Penulis : Muhammad Royhan Ibnu Nuha
Mahasiswa magang UIN Syekh Wasil Kediri
Kantor Hukum Kahuripan Bela Negara
Kediri (cokronews.com) —- Sengketa mengenai penjualan harta warisan tanpa persetujuan seluruh ahli waris masih sering terjadi di Indonesia. Salah satu ahli waris kerap menganggap dirinya berhak menjual tanah atau rumah peninggalan orang tua, padahal objek warisan tersebut belum dibagi dan masih menjadi hak bersama seluruh ahli waris. Mahkamah Agung melalui JDIH Mahkamah Agung kembali menegaskan bahwa penjualan harta warisan tanpa persetujuan ahli waris lainnya bertentangan dengan hukum dan dapat menimbulkan konsekuensi perdata, bahkan pidana apabila disertai unsur penipuan atau pemalsuan dokumen.
Dasar Hukum
- Pasal 833 ayat (1) KUHPerdata, yang menyatakan bahwa sejak seseorang meninggal dunia, para ahli waris karena hukum memperoleh hak atas seluruh harta peninggalan pewaris.
- Pasal 1365 KUHPerdata, mengenai Perbuatan Melawan Hukum (PMH), yang mengatur bahwa setiap perbuatan yang melanggar hukum dan menimbulkan kerugian kepada orang lain mewajibkan pelakunya untuk mengganti kerugian tersebut.
- Pasal 378 KUHP, apabila pelaku dengan sengaja menggunakan tipu muslihat atau rangkaian kebohongan untuk memperoleh keuntungan dengan mengaku sebagai pemilik tunggal sehingga merugikan pihak lain.
- Pasal 263 KUHP, apabila pelaku memalsukan surat, tanda tangan, atau dokumen kepemilikan yang digunakan sebagai dasar dalam proses jual beli.
Berdasarkan ketentuan hukum yang berlaku, harta warisan yang belum dibagi masih merupakan hak bersama seluruh ahli waris. Oleh karena itu, tidak ada seorang pun ahli waris yang berwenang menjual seluruh objek warisan tanpa adanya persetujuan ahli waris lainnya. Mahkamah Agung juga menegaskan bahwa tindakan menjual harta warisan secara sepihak merupakan perbuatan yang melanggar hak ahli waris lain dan berpotensi menimbulkan sengketa hukum.

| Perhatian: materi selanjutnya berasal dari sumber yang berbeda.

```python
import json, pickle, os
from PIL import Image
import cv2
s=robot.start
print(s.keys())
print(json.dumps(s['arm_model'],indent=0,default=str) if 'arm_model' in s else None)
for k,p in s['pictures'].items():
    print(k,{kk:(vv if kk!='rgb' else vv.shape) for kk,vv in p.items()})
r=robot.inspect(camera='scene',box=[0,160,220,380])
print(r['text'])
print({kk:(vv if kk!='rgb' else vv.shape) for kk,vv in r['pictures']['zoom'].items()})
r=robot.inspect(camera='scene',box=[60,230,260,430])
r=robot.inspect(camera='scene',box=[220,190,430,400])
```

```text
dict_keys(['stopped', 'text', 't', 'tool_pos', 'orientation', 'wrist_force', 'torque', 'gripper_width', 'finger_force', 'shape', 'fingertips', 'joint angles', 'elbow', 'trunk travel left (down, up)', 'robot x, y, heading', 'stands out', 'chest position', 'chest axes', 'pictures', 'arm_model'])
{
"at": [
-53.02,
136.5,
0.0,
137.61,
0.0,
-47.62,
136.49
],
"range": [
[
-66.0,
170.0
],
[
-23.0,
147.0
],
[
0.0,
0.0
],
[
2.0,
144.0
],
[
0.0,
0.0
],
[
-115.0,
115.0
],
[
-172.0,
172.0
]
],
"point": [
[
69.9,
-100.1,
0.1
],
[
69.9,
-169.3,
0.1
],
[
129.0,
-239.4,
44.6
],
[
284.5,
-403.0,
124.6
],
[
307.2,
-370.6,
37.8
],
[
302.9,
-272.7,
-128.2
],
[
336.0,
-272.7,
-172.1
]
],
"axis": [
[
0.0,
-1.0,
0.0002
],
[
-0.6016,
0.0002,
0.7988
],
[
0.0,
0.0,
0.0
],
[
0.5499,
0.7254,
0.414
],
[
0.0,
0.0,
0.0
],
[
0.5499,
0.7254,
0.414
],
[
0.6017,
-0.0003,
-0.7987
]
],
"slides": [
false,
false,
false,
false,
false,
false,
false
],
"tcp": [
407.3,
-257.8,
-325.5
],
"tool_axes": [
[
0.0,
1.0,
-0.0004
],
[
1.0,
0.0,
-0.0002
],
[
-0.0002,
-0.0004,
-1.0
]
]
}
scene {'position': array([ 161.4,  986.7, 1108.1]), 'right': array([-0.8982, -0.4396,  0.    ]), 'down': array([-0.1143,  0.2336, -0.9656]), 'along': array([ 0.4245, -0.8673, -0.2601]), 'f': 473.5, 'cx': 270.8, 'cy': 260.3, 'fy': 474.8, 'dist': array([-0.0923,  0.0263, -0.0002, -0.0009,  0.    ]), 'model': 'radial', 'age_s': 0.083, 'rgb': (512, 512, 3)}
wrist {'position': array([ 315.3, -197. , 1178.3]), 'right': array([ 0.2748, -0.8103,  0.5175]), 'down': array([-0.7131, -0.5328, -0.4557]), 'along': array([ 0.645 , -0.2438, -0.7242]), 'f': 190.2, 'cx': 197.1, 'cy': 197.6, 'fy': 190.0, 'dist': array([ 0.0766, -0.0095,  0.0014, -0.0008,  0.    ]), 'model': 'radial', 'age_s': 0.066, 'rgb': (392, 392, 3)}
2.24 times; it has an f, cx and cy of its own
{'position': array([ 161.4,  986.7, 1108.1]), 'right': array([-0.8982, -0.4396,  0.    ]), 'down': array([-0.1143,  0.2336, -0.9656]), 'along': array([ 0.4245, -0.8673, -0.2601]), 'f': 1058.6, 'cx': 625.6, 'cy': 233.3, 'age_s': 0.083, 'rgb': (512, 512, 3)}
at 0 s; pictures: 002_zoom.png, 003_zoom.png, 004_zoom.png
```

Dari aspek hukum perdata, tindakan tersebut memenuhi unsur Perbuatan Melawan Hukum sebagaimana diatur dalam Pasal 1365 KUHPerdata karena telah merugikan hak ahli waris lain. Ahli waris yang dirugikan berhak mengajukan gugatan pembatalan jual beli, meminta pengembalian hak atas objek warisan, serta menuntut ganti rugi. Sementara itu, dari aspek hukum pidana, apabila pelaku dengan sengaja memberikan keterangan palsu bahwa dirinya merupakan pemilik tunggal, maka perbuatannya dapat memenuhi unsur Pasal 378 KUHP tentang penipuan. Apabila pelaku memalsukan surat waris, tanda tangan ahli waris, atau dokumen kepemilikan sebagai syarat transaksi, maka dapat dikenakan Pasal 263 KUHP tentang pemalsuan surat. Namun, penerapan pasal pidana tetap bergantung pada hasil penyelidikan, penyidikan, dan pembuktian di persidangan.

Kesimpulan
Berdasarkan fakta, dasar hukum, dan analisis di atas, penjualan harta warisan tanpa persetujuan seluruh ahli waris merupakan perbuatan yang bertentangan dengan hukum. Tindakan tersebut dapat menimbulkan tanggung jawab perdata berupa gugatan Perbuatan Melawan Hukum berdasarkan Pasal 1365 KUHPerdata dan, apabila terbukti terdapat unsur tipu muslihat atau pemalsuan dokumen, juga dapat menimbulkan pertanggungjawaban pidana berdasarkan Pasal 378 dan/atau Pasal 263 KUHP. Oleh karena itu, setiap pengalihan hak atas harta warisan seharusnya dilakukan dengan persetujuan seluruh ahli waris agar tercipta kepastian hukum, keadilan, dan perlindungan terhadap hak masing-masing pihak.